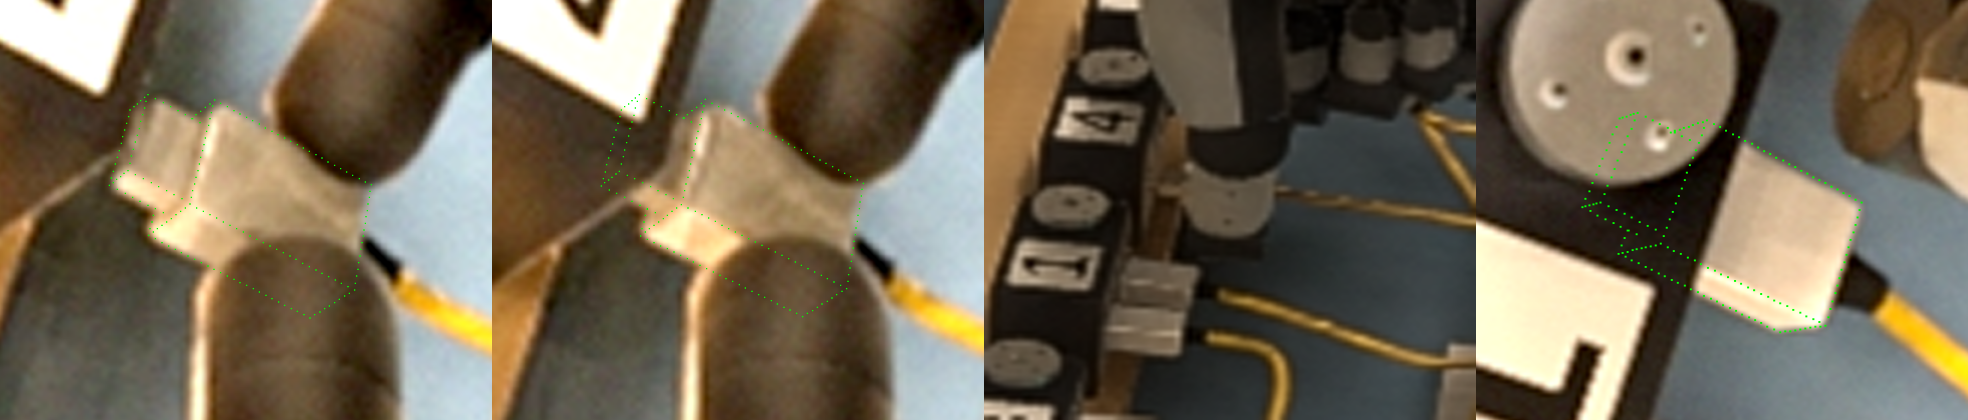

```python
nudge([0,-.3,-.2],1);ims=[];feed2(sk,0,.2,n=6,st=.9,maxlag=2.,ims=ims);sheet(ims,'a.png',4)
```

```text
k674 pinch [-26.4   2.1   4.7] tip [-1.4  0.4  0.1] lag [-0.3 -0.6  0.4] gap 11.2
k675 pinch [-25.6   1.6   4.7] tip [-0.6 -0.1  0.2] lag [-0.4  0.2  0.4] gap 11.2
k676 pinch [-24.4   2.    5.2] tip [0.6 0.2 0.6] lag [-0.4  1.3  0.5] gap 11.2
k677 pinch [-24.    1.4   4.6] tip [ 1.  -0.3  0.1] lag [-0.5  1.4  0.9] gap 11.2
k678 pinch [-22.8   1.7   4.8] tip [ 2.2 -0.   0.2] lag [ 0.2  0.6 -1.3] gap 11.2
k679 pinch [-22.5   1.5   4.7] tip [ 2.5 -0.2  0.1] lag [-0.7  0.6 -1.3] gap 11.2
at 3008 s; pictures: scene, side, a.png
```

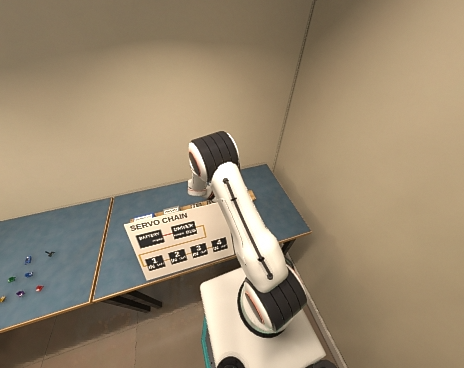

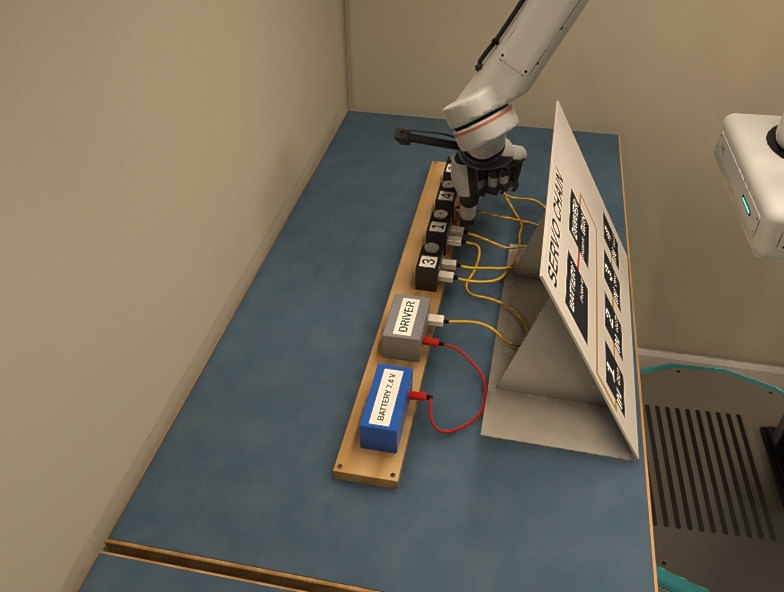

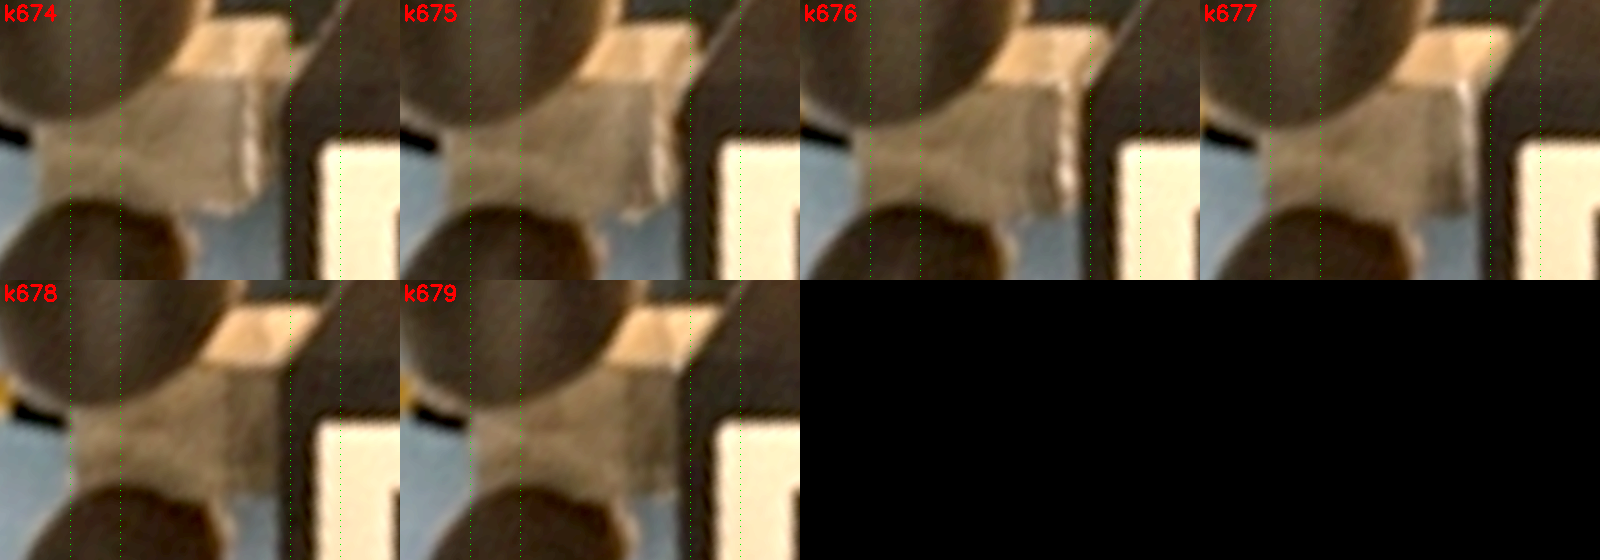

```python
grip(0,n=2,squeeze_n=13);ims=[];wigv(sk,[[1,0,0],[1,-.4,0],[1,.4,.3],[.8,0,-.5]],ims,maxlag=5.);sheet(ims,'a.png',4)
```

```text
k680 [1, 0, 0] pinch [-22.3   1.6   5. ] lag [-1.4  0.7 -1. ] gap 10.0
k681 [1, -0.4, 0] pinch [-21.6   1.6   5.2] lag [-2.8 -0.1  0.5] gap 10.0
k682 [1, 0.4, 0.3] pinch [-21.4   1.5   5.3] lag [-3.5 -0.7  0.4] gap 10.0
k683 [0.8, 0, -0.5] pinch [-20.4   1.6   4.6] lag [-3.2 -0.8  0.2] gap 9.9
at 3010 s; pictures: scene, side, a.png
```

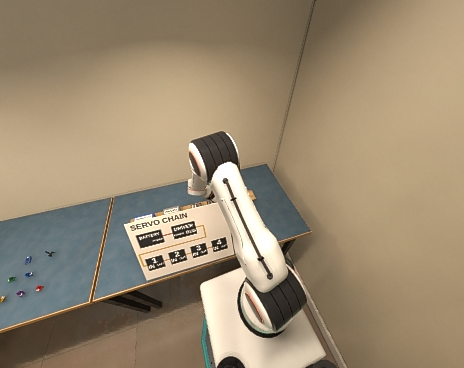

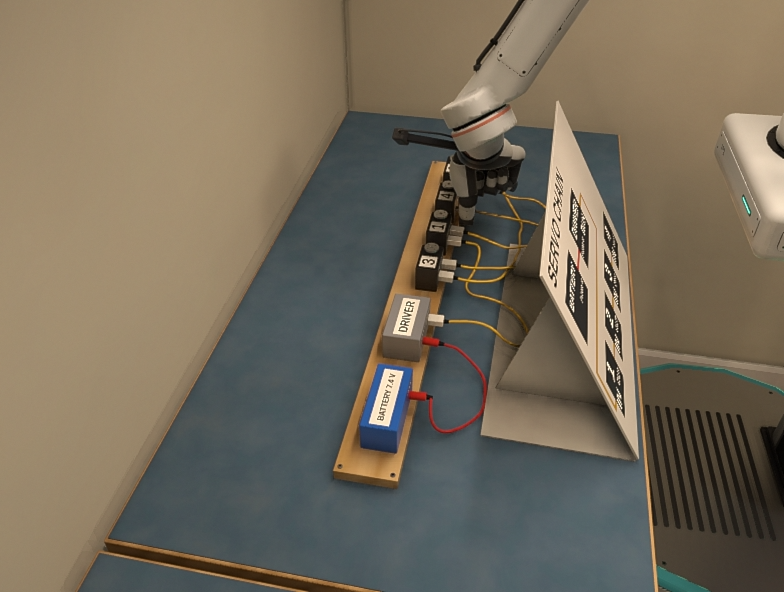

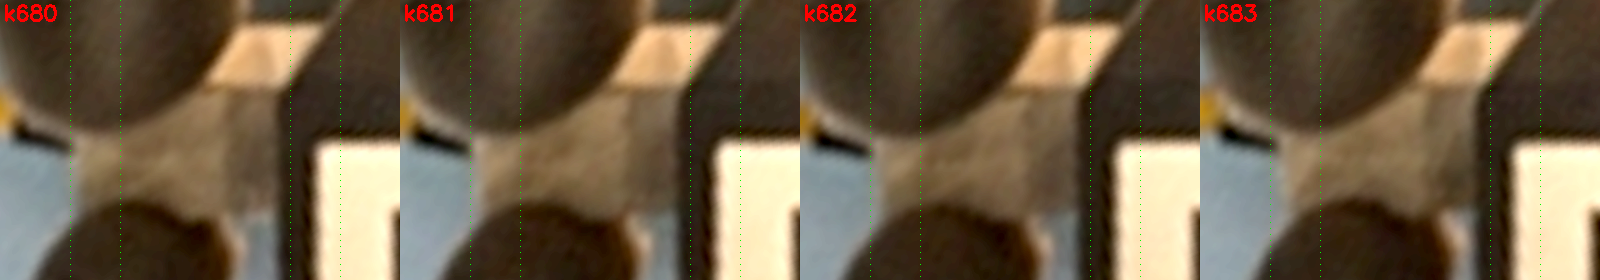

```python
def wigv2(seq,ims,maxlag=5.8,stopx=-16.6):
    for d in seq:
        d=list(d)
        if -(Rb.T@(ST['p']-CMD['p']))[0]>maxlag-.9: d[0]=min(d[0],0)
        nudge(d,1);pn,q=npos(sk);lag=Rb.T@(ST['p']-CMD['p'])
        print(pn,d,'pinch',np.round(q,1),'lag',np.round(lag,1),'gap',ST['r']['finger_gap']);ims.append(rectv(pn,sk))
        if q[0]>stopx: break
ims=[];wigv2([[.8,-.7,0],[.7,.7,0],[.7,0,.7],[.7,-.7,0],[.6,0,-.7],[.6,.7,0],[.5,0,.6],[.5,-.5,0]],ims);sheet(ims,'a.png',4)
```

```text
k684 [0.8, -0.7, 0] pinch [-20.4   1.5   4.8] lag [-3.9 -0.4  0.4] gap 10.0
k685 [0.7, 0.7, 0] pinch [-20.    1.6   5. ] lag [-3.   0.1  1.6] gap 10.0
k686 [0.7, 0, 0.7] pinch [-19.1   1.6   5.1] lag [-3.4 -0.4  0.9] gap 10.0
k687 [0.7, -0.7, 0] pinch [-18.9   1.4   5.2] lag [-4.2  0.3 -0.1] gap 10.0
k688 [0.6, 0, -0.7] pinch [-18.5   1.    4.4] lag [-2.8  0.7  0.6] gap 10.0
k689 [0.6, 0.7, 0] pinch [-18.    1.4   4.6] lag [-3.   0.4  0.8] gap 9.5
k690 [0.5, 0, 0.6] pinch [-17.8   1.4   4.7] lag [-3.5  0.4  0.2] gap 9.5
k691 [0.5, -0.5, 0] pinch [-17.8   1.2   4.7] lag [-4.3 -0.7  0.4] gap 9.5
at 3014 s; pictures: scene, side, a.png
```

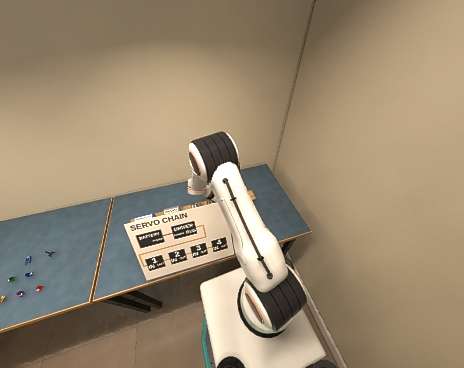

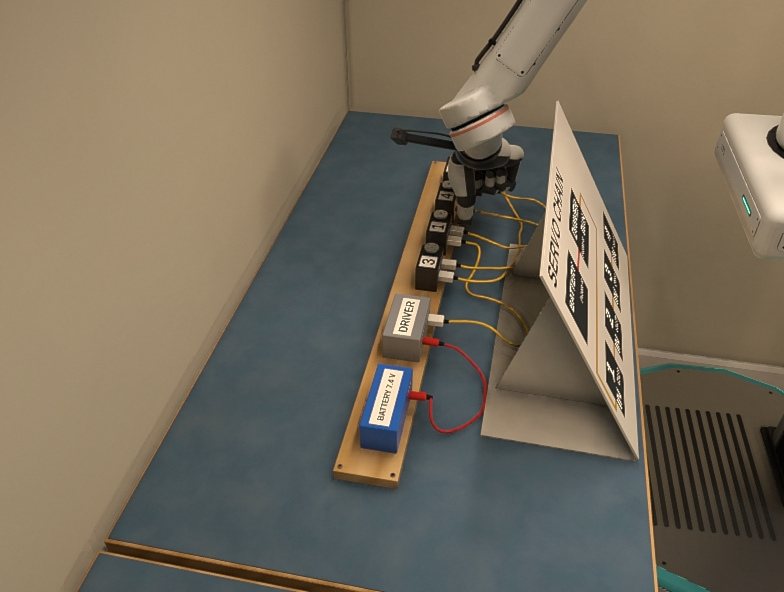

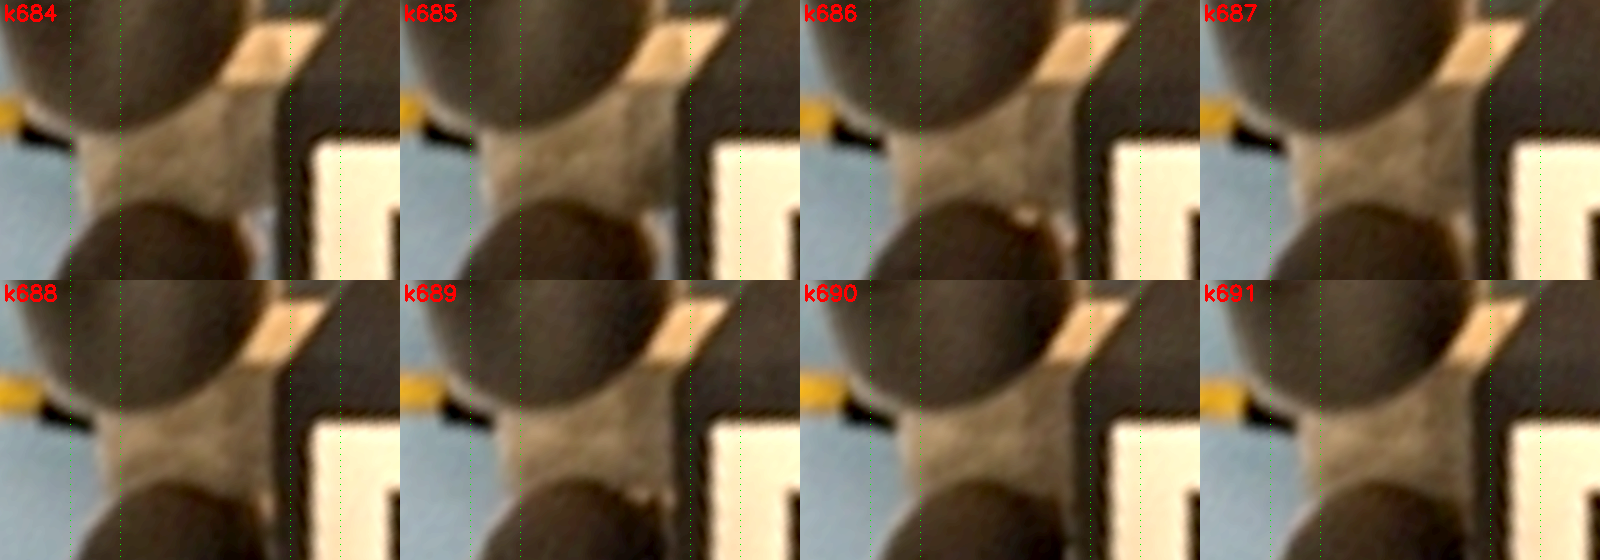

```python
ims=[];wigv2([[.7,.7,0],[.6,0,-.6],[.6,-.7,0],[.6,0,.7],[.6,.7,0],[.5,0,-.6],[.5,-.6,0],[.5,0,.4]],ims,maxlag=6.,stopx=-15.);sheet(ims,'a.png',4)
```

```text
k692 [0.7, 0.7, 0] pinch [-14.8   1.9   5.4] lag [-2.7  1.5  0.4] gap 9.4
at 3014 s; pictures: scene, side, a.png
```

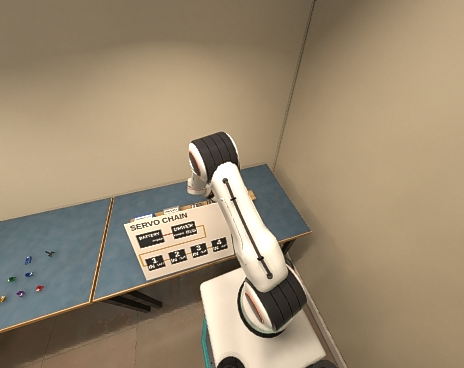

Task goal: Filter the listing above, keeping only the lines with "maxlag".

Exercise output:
nudge([0,-.3,-.2],1);ims=[];feed2(sk,0,.2,n=6,st=.9,maxlag=2.,ims=ims);sheet(ims,'a.png',4)
grip(0,n=2,squeeze_n=13);ims=[];wigv(sk,[[1,0,0],[1,-.4,0],[1,.4,.3],[.8,0,-.5]],ims,maxlag=5.);sheet(ims,'a.png',4)
def wigv2(seq,ims,maxlag=5.8,stopx=-16.6):
        if -(Rb.T@(ST['p']-CMD['p']))[0]>maxlag-.9: d[0]=min(d[0],0)
ims=[];wigv2([[.7,.7,0],[.6,0,-.6],[.6,-.7,0],[.6,0,.7],[.6,.7,0],[.5,0,-.6],[.5,-.6,0],[.5,0,.4]],ims,maxlag=6.,stopx=-15.);sheet(ims,'a.png',4)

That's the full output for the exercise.